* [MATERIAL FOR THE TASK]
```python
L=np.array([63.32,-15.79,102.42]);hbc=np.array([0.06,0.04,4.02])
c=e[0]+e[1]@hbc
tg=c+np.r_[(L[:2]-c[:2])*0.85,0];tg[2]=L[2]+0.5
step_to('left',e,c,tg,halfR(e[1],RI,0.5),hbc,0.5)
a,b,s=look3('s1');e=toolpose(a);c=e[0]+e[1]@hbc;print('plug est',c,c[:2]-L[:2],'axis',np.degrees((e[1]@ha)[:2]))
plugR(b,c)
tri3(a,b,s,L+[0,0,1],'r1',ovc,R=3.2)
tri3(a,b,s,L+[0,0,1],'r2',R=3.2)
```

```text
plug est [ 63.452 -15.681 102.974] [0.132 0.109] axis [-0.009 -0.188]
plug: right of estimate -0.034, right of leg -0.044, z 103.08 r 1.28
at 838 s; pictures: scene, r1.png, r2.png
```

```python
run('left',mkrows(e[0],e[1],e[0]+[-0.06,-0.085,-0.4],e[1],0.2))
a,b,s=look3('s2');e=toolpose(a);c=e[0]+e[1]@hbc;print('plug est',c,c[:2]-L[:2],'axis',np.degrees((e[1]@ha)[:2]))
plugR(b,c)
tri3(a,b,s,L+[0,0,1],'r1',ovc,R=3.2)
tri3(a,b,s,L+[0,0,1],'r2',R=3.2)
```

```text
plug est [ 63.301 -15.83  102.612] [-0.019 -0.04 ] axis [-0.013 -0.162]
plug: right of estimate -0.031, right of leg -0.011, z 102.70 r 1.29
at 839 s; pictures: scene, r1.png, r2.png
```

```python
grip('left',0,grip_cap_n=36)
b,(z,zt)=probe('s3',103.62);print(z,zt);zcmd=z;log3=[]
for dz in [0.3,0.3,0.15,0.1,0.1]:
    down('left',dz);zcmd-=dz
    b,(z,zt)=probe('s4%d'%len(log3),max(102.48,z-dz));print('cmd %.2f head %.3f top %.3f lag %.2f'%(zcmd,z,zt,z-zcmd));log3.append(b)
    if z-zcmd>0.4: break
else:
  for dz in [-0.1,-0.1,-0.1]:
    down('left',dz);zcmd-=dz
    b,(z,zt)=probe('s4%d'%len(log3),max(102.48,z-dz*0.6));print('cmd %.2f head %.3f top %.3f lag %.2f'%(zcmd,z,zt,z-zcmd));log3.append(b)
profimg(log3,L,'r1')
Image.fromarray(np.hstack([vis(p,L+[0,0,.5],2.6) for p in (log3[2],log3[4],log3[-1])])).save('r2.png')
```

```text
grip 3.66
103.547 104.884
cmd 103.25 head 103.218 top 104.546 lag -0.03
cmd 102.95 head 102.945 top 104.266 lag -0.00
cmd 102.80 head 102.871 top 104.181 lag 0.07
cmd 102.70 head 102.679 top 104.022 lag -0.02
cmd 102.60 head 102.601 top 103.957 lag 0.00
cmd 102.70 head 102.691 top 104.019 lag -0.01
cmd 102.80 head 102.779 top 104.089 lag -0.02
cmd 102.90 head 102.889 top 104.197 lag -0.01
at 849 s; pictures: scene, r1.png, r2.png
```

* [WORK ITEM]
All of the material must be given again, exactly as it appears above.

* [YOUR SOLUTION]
```python
L=np.array([63.32,-15.79,102.42]);hbc=np.array([0.06,0.04,4.02])
c=e[0]+e[1]@hbc
tg=c+np.r_[(L[:2]-c[:2])*0.85,0];tg[2]=L[2]+0.5
step_to('left',e,c,tg,halfR(e[1],RI,0.5),hbc,0.5)
a,b,s=look3('s1');e=toolpose(a);c=e[0]+e[1]@hbc;print('plug est',c,c[:2]-L[:2],'axis',np.degrees((e[1]@ha)[:2]))
plugR(b,c)
tri3(a,b,s,L+[0,0,1],'r1',ovc,R=3.2)
tri3(a,b,s,L+[0,0,1],'r2',R=3.2)
```

```text
plug est [ 63.452 -15.681 102.974] [0.132 0.109] axis [-0.009 -0.188]
plug: right of estimate -0.034, right of leg -0.044, z 103.08 r 1.28
at 838 s; pictures: scene, r1.png, r2.png
```

```python
run('left',mkrows(e[0],e[1],e[0]+[-0.06,-0.085,-0.4],e[1],0.2))
a,b,s=look3('s2');e=toolpose(a);c=e[0]+e[1]@hbc;print('plug est',c,c[:2]-L[:2],'axis',np.degrees((e[1]@ha)[:2]))
plugR(b,c)
tri3(a,b,s,L+[0,0,1],'r1',ovc,R=3.2)
tri3(a,b,s,L+[0,0,1],'r2',R=3.2)
```

```text
plug est [ 63.301 -15.83  102.612] [-0.019 -0.04 ] axis [-0.013 -0.162]
plug: right of estimate -0.031, right of leg -0.011, z 102.70 r 1.29
at 839 s; pictures: scene, r1.png, r2.png
```

```python
grip('left',0,grip_cap_n=36)
b,(z,zt)=probe('s3',103.62);print(z,zt);zcmd=z;log3=[]
for dz in [0.3,0.3,0.15,0.1,0.1]:
    down('left',dz);zcmd-=dz
    b,(z,zt)=probe('s4%d'%len(log3),max(102.48,z-dz));print('cmd %.2f head %.3f top %.3f lag %.2f'%(zcmd,z,zt,z-zcmd));log3.append(b)
    if z-zcmd>0.4: break
else:
  for dz in [-0.1,-0.1,-0.1]:
    down('left',dz);zcmd-=dz
    b,(z,zt)=probe('s4%d'%len(log3),max(102.48,z-dz*0.6));print('cmd %.2f head %.3f top %.3f lag %.2f'%(zcmd,z,zt,z-zcmd));log3.append(b)
profimg(log3,L,'r1')
Image.fromarray(np.hstack([vis(p,L+[0,0,.5],2.6) for p in (log3[2],log3[4],log3[-1])])).save('r2.png')
```

```text
grip 3.66
103.547 104.884
cmd 103.25 head 103.218 top 104.546 lag -0.03
cmd 102.95 head 102.945 top 104.266 lag -0.00
cmd 102.80 head 102.871 top 104.181 lag 0.07
cmd 102.70 head 102.679 top 104.022 lag -0.02
cmd 102.60 head 102.601 top 103.957 lag 0.00
cmd 102.70 head 102.691 top 104.019 lag -0.01
cmd 102.80 head 102.779 top 104.089 lag -0.02
cmd 102.90 head 102.889 top 104.197 lag -0.01
at 849 s; pictures: scene, r1.png, r2.png
```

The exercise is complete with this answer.